Norwalk Reflector Staff • Oct 29, 2015 at 12:50 PM

Huron County commissioners said they are open to possibilities, but they have many unanswered questions about a proposal to close the county airport and open a new regional airport with Erie County.

“I think the concept of a regional airport would be good for north-central Ohio,” commissioner Gary Bauer said. “But we’ve got to make sure Huron County is treated fairly.”

After meeting Thursday with Erie County officials, FAA representatives and residents in the county administration building in Norwalk, all three commissioners said they will consider suggestions. But they emphasized that Huron County’s airport is in good shape and already serves the needs of the county.  

Erie County officials and Joe Jackson, the consultant who recently completed a feasibility study on Erie County’s need for a new airport, stressed the benefits for the entire region that a new airport could provide.

At face value, the situation is simple.

Problem — Erie County needs a new airport. NASA Plum Brook needs a 9,000-foot runway as close as possible. The FAA probably won’t give certification and funding for another airport in the area unless an existing public airport closes. Huron County has an airport that probably won’t be able to expand past a 5,000-foot runway.

Solution — build a new regional airport with a 9,000-foot runway on Plum Brook property to serve NASA and commercial, corporate, cargo and private aircraft for Huron and Erie counties.

New problem for Huron County — It would have to close its airport, repay federal grants, turn over any profits from sale of airport land to the new airport and also come up with several million dollars to help build a new airport in Erie County.

Throw figures about possible new industry and jobs into the mix and it gets complicated. So Huron County commissioners want more information, which they plan to get while the FAA reviews the feasibility study just turned in.

“The same concerns are still there. What’s in it for Huron County?” commissioner Ralph Fegley said. He pointed out the airport currently generates about $500,000 in economic benefits per year for the county with a county subsidy of just $20,000. “I don’t want to give up our (FAA) certification now,” he added.

“We need a more realistic figure of economic benefits.” Fegley said, based on the feasibility study’s prediction a potential benefit of $30 million over 10 years. If that figure is correct, he said, then it wouldn’t make financial sense for Huron County to incur debt and give up airport certification for a facility in another county for an unknown portion of that benefit.

Commissioner Mike Adelman agreed. “From a purely economic standpoint, it could benefit this region, but our airport benefits the county now,” he said. “We have to make sure there is some equity so all the benefits aren’t on one side of the fence.”

Erie County commissioner Nancy McKeen said she believes the two counties can work out an agreement to benefit both. “I feel optimistic that our counties can work this out,” she said. “The benefits will be spread over both counties.” McKeen said both counties would gain jobs and economic benefits that would result from a new airport.

Many groups are interested in the ultimate decision by Huron County Commissioners. Along with Huron and Erie County officials, FAA officials and residents, representatives from Ohio Department of Transportation, federal officials and various businesses attended the meeting.

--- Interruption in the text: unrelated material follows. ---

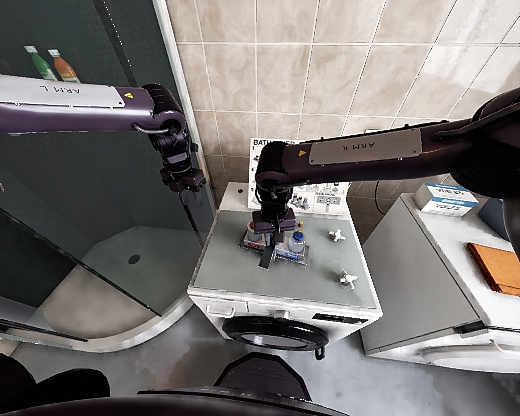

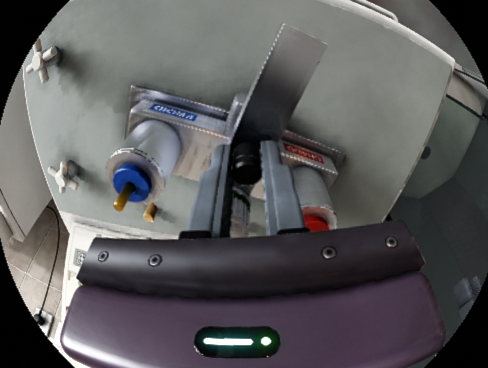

David Stringer, director of the Plum Brook management office, said the facility has a federal contract for testing the replacement for the NASA’s space shuttle. Now large cargo items such as satellites must be flown into Cleveland or Mansfield and then trucked to the Plum Brook station. But taking sensitive equipment over roads runs the risk of “jiggles and jars,” he said, so direct delivery by air is the best way to bring in equipment.

Stringer said Plum Brook needs to get a runway for direct delivery by 2011, when it will begin a new testing program. “Any place that doesn’t have direct delivery is problematic,” he said. “The more abuse it (equipment) takes, the less reliable it is.”

FAA officials stressed during the meeting that any decision to create a regional airport must be made at the local level. “FAA’s role is to promote local planning,” said Ernest Gubry, an environmental protection specialist for FFA. He emphasized the agency would not push any entity to close an airport.

But he did say that a regional airport with a runway that NASA could also use seems like a viable possibility. “That does seem beneficial,” he said.

Jackson, vice president of the consulting firm that completed the feasibility study for a new airport in Erie County, said, “It became apparent that Erie County needed more airport.” He added that the entire region could benefit from a new airport. “There are more opportunities here than challenges,” he said.

He has now given his report to FAA officials and they will take about a month to review the report. Fegley said he plans to have another meeting with Erie County officials and FAA after that review.

If the counties come to an agreement to build a regional airport, Jackson said, the process of required studies and reports, FAA certification and construction would take from four to five years.